CSN : jour 3. Agir ensemble et penser la démocratie syndicale

2017/06/09 | Par Richard Lahaie

Lors de la troisième journée du congrès de la CSN, une discussion sur la démocratie syndicale a été organisée avec Christian Nadeau, professeur titulaire au Département de philosophie à l’Université de Montréal et auteur de l’essai intitulé : Agir ensemble, penser la démocratie syndicale.

Voici les meilleurs moments de cette discussion entre le secrétaire général de la CSN, Jean Lortie et Christian Nadeau :

J.L. : À quoi doit-on s’attendre à la lecture de votre livre?

C.N. : C’est une invitation à la réflexion sur le sens de la démocratie à l’intérieur du milieu syndical. C’est aussi le rôle que peut jouer le syndicalisme pour démocratiser notre société.

J.L. : Dans votre livre, vous parlez du formel et de l’informel. Comment les syndicats peuvent-ils développer des lieux informels de discussion?

C.N. : La démocratie n’est pas seulement la prise de décision au sujet des options possibles, mais aussi la réflexion sur quels types d’options que l’on peut choisir. C’est comme donner le choix entre bleu ou vert. Pourquoi doit-on choisir entre bleu ou vert et non le jaune. Dans la pratique démocratique, il doit y avoir des lieux de réflexion où l’on peut discuter sans qu’on soit orienté vers un intérêt précis. Le problème dans les assemblées, lorsqu’il y a des interventions, c’est pour défendre un point de vue et non pour ouvrir une possibilité de réflexion. Il faut des instances qui seraient plus informels pour débattre sans avoir en tête un objectif ou une finalité précise.

J.L. : Les gens désertent les assemblées. Comment un lieu informel peut-il activer la participation?

C.N. : La question n’est pas comment rejoindre le monde, mais comment le monde peut rejoindre le syndicat. Lorsque l’on pense en termes de mobilisation ou de participation syndicale, ce n’est pas en distribuant des pancartes avec des slogans déjà écrits. Les militants deviennent des porteurs de messages, mais pas de leurs messages. On doit s’assurer qu’il y a un dialogue constant entre le formel (la structure syndicale) et l’informel (discussion à la cafétéria).

J. L. : Les syndicats ont toujours eu tendance à dire : viens en parler en assemblée. Comment trouver l’équilibre entre le formel et l’informel?

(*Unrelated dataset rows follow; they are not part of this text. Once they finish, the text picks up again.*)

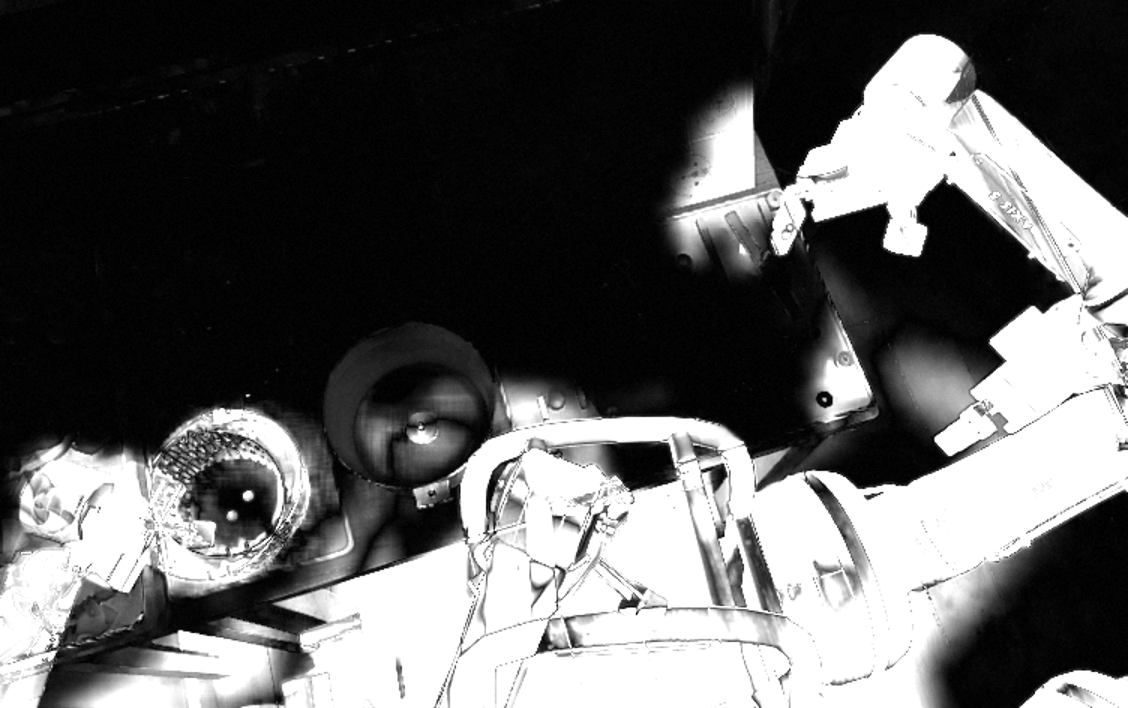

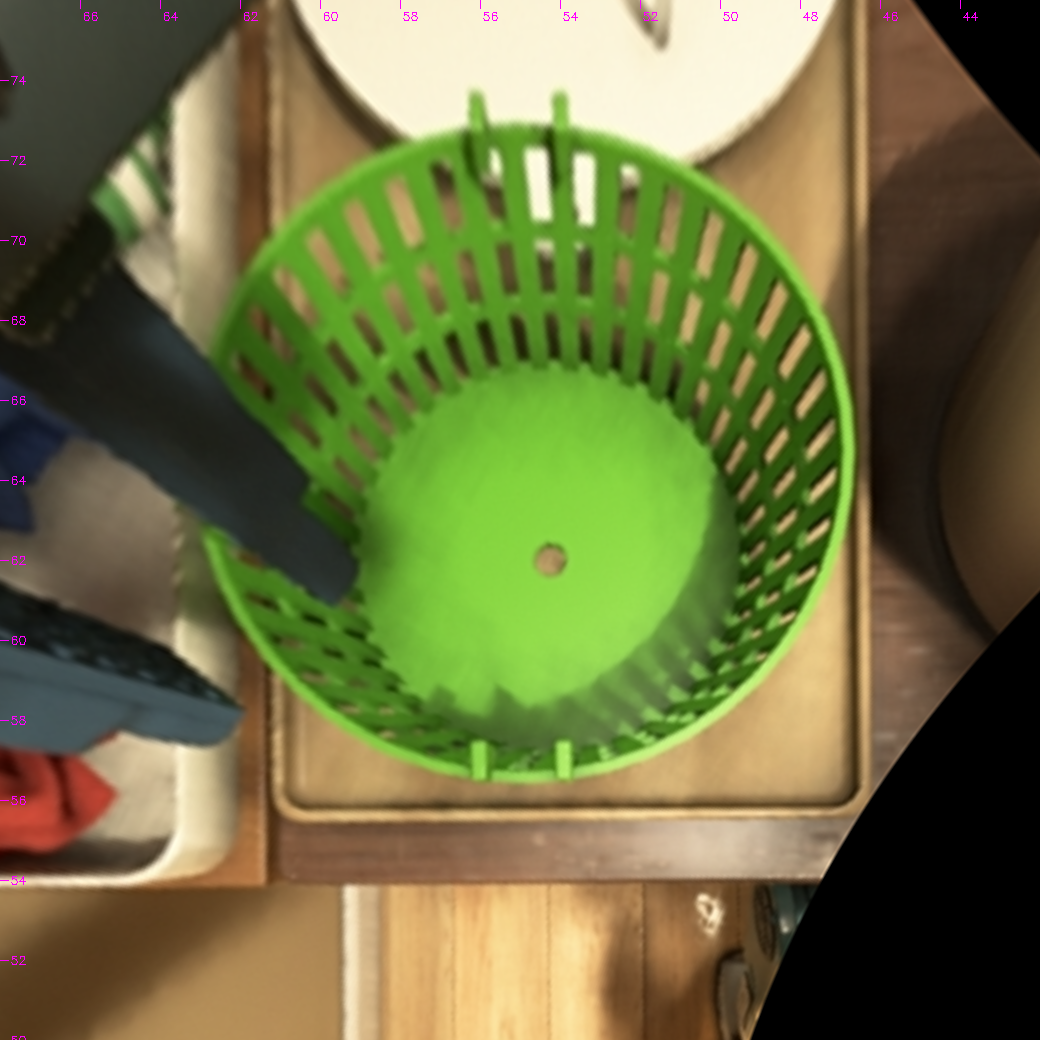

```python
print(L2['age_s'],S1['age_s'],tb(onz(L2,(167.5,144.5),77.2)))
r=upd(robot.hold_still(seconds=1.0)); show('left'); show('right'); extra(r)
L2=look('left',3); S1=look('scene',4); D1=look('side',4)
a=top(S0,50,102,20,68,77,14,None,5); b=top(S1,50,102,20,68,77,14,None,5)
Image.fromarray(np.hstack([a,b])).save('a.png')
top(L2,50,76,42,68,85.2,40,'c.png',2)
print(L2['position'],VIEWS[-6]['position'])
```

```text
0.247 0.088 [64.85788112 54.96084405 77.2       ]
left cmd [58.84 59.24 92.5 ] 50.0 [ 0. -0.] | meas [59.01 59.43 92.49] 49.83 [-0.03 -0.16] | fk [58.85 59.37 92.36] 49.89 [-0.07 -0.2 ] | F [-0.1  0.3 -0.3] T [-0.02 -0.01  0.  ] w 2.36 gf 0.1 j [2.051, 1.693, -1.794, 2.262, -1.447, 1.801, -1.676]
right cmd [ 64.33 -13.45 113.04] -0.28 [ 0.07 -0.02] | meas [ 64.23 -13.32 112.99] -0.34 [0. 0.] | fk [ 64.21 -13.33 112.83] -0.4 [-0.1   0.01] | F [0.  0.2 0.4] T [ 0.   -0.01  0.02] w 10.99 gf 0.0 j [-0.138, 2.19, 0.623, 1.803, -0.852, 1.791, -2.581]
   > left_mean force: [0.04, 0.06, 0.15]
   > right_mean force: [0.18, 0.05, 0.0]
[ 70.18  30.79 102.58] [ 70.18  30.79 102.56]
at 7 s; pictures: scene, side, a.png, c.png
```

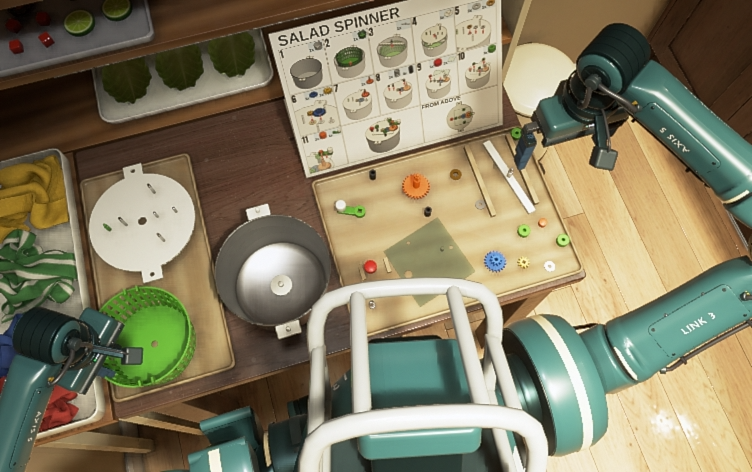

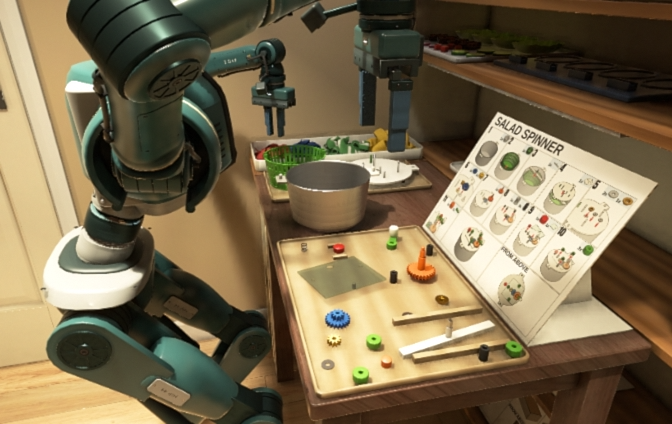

C.N. : Une démocratie est tout sauf un mécanisme représentatif. Les syndicats doivent favoriser une vie démocratique de meilleure qualité et développer une culture de délibération sur des enjeux majeurs, sociaux et politiques. Dans les assemblées, les gens sont là pour voter et être présent. Donc, on leur demande d’être très passif. Si le show est « plate », ils auront moins envie de revenir. Le problème c’est qu’une assemblée délibérative n’est pas un spectacle. C’est un lieu de décision. Il faut donc multiplier le nombre d’instance et développer une culture de délibération sur les enjeux majeurs. Les membres ne veulent pas qu’on leur parle, ils veulent être entendus.

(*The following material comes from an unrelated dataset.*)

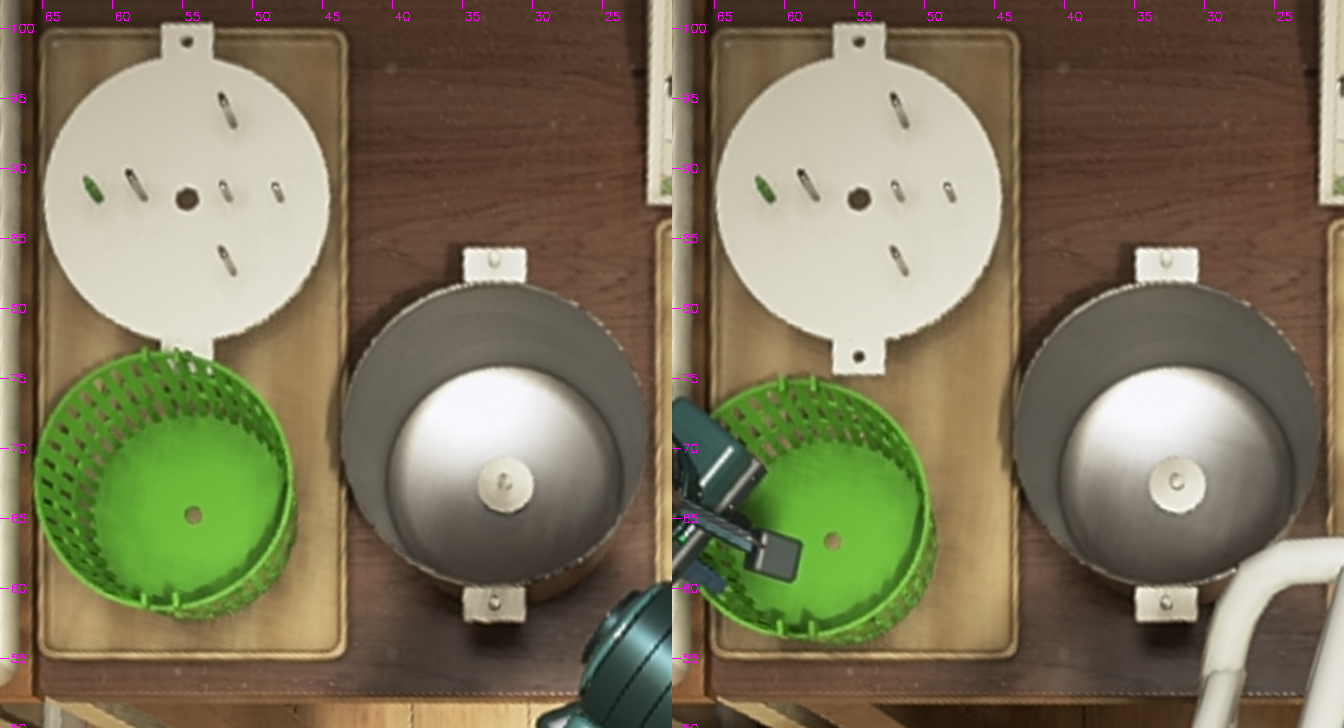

La pire chose que j’ai entendu lorsqu’une personne se plaignait de son exécutif : Si vous n’êtes pas content, vous n’avez qu’à vous présenter aux prochaines élections. Ce n’est pas parce que l’on critique que l’on veut enlever le pouvoir aux membres de l’exécutif. On vous leur a déjà donné le pouvoir de représentation en ayant voté pour eux.

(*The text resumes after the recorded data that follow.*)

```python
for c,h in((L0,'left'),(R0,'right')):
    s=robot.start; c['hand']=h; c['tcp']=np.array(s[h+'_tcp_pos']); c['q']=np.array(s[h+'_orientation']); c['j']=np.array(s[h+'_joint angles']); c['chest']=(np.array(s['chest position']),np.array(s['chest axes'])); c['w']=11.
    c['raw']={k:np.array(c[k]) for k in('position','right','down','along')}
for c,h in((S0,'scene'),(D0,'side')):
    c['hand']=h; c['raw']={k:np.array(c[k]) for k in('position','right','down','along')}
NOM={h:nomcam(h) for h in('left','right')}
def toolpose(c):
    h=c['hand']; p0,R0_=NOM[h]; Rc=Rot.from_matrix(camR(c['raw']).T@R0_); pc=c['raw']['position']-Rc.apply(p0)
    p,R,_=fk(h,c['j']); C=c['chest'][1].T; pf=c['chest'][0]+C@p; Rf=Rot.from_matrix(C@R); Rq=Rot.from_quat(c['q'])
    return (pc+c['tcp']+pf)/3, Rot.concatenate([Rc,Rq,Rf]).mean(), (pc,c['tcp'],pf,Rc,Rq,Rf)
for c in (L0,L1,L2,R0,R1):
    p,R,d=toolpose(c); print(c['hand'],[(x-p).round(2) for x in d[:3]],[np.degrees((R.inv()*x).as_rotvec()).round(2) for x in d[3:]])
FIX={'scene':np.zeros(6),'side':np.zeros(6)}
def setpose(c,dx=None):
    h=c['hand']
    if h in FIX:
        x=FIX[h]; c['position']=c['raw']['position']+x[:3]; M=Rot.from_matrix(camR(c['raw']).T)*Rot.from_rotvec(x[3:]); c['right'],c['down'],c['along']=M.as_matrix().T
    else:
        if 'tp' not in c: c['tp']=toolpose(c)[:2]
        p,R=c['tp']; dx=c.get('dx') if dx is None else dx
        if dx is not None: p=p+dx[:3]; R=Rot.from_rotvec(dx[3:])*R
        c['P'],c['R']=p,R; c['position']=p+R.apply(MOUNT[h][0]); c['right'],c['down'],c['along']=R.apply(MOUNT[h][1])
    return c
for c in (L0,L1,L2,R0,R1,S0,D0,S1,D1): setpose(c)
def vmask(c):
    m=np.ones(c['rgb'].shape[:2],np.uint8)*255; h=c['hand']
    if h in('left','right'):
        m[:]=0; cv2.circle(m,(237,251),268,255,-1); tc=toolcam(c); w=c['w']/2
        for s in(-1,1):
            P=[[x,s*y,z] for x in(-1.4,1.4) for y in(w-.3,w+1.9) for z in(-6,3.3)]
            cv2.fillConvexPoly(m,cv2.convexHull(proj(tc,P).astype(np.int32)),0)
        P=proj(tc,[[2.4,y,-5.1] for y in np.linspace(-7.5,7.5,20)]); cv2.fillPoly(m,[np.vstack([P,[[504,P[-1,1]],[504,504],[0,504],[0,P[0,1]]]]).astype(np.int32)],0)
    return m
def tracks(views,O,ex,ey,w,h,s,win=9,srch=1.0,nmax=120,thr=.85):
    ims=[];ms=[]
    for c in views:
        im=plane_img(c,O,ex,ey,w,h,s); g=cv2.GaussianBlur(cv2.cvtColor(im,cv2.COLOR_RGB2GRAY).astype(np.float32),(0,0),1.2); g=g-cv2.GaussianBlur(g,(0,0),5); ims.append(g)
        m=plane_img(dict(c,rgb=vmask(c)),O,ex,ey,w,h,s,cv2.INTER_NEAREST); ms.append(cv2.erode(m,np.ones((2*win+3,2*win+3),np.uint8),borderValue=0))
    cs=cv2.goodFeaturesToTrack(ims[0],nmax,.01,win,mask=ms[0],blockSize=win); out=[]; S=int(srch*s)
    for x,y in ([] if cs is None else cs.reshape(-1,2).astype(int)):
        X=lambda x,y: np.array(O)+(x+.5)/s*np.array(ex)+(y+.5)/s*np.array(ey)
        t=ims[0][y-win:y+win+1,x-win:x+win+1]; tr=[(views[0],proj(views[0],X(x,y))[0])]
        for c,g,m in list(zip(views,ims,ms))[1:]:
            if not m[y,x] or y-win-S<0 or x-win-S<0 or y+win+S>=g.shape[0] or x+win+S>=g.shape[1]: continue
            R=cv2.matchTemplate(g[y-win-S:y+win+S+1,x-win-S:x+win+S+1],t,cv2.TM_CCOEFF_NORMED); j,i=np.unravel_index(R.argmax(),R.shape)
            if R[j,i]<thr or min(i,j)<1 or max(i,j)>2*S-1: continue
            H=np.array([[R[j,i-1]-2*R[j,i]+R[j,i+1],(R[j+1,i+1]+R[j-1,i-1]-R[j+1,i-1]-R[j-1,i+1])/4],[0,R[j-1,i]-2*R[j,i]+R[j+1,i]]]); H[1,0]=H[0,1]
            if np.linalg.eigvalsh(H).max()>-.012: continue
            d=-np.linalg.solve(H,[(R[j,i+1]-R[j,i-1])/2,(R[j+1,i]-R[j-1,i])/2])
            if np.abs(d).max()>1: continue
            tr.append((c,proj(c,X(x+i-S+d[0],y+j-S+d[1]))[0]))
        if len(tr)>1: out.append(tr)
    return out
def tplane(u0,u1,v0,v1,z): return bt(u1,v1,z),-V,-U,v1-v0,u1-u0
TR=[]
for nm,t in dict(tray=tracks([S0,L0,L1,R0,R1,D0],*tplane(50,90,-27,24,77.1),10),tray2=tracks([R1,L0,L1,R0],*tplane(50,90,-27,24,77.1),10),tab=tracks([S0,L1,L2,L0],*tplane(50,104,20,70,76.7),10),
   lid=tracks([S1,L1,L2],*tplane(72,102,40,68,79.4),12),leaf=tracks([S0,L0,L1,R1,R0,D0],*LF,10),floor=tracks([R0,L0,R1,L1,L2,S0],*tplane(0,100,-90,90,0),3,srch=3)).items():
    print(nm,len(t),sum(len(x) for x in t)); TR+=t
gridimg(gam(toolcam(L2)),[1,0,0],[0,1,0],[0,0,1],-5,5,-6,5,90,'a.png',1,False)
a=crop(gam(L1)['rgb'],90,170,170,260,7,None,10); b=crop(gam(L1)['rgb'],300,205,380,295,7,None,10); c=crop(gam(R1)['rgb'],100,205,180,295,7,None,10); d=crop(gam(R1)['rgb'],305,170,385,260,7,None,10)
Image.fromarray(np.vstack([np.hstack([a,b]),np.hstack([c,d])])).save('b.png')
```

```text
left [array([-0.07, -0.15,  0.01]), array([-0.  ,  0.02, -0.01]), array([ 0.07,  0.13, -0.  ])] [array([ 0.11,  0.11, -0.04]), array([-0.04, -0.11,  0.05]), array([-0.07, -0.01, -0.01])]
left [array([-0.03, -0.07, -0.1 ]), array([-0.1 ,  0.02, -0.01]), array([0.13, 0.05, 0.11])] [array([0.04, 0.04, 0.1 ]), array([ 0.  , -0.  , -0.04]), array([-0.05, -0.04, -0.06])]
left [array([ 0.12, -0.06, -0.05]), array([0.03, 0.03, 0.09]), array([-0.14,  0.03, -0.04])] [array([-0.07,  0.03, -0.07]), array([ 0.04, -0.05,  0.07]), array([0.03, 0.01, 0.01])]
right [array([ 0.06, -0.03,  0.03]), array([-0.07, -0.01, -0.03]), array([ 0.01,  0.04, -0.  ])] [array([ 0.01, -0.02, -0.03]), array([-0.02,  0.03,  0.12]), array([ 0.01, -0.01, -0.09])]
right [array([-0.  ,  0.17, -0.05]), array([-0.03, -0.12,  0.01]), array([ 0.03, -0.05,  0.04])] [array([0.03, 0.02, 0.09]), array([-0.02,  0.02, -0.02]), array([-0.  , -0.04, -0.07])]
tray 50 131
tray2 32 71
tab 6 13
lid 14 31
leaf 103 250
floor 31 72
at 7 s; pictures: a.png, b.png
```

Le syndicalisme n’est pas une police d’assurance ni un service aux membres, c’est un combat politique pour la justice sociale. Le syndicalisme est une lutte collective. Le syndicalisme est comme un mur de brique et on oublie souvent de voir le ciment entre les briques. Ce ciment sont les membres et sans les membres, le mur est fragile et peut facilement tomber.

J.L. : Quelle est la recette idéale?

C.N. : Le grand danger pour le syndicalisme est de se replier sur soi. Il doit plutôt s’ouvrir. Lorsqu’il y a de grandes manifestations syndicales, on voit la grande présence des syndicats. Lorsqu’il y a de grandes manifestations d’organismes communautaires, on voit relativement peu la présence syndicale.

Si on veut lutter contre des politiques gouvernementales, le mouvement syndical doit garder le contact avec ses alliés. Ce n’est pas de mettre les dirigeants syndicaux à l’avant, c’est plutôt de mettre l’accent sur les militants.